100%|██████████| 5/5 [01:10<00:00, 14.11s/it]

avg_phenotypes_contrasts

	estimate	std	ci_95_lower	ci_95_upper	p(|x|>0)
AGGAGGNNN	3.814170	0.164141	3.485888	4.142452	1.0
NGGAGGAGN	3.977816	0.284874	3.408067	4.547565	1.0
NNNAGGNNN	2.245866	0.054224	2.137419	2.354313	1.0
NNNAGGAGG	3.881142	0.161634	3.557873	4.204410	1.0
wild-type	3.648621	0.028011	3.592598	3.704643	1.0

fig, axes = plt.subplots(1, 1, figsize=(2.25, 3.5))

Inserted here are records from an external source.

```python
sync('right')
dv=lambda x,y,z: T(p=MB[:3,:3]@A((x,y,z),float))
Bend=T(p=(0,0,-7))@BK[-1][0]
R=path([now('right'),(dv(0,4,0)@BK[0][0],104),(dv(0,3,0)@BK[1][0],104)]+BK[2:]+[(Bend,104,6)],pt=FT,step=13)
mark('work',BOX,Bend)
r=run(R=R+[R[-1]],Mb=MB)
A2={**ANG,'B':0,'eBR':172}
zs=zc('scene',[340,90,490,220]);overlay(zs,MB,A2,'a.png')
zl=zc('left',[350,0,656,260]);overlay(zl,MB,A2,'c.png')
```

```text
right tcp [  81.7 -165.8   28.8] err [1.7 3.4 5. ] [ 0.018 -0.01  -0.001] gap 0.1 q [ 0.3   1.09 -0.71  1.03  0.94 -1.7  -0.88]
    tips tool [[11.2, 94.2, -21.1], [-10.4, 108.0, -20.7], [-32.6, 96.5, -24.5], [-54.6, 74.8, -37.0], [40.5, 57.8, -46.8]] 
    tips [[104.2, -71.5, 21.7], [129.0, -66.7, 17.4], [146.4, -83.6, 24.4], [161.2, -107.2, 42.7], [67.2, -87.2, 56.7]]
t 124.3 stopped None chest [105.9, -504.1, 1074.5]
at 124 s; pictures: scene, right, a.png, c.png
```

seqs = ["AGGAGGNNN", "NGGAGGAGN", "NNNAGGNNN", "NNNAGGAGG"]
labels = [
    r"$\bf{AGGAGG}$NNN",
    r"N$\bf{GGAGGAG}$N",
    r"NNN$\bf{AGG}$NNN",
    r"NNN$\bf{AGGAGG}$",
]
df = avg_phenotypes_contrasts.loc[seqs, :].copy()
df["step"] = np.arange(1, df.shape[0] + 1)
kwargs = {
    "fmt": "o",
    "lw": 0,
    "elinewidth": 2,
    "capsize": 3,
    "markersize": 5,
}
axes.errorbar(
    df["step"],
    df["estimate"],
    yerr=2 * df["std"],
    color='black',
    **kwargs,
)

axes.set(
    xlabel="Genetic background",
    ylabel="Scaled selection coefficient",
    xticks=df["step"],
    xlim=(0.5, 4.5),
)
axes.set_xticklabels(labels, rotation=45, ha="right")


axes.axhline(
    0,
    linestyle="--",
    c="grey",
    lw=0.75,
)
for s in ['wild-type']:
    axes.axhline(
        avg_phenotypes_contrasts.loc[s, "estimate"],
        linestyle="--",
        c="grey",
        lw=0.75,
    )
    axes.axhspan(
        ymin=avg_phenotypes_contrasts.loc[s, "ci_95_lower"],
        ymax=avg_phenotypes_contrasts.loc[s, "ci_95_upper"],
        color="grey",
        alpha=0.3,
        lw=0,
    )
fig.tight_layout()

Here, we see that by averaging across genetic backgrounds, our uncertaintly about average phenotypes is relatively small, as shown by the posterior standard deviation. Moreover, these results clearly show that having an AGG triplet, is in general insufficient for obtaining sequences as fit as the average across the 5’UTR sequences in the E.coli genome. In contrast, sequences with at least one of the binding sites are estimated to be as fit as the observed wild-type sequences in average.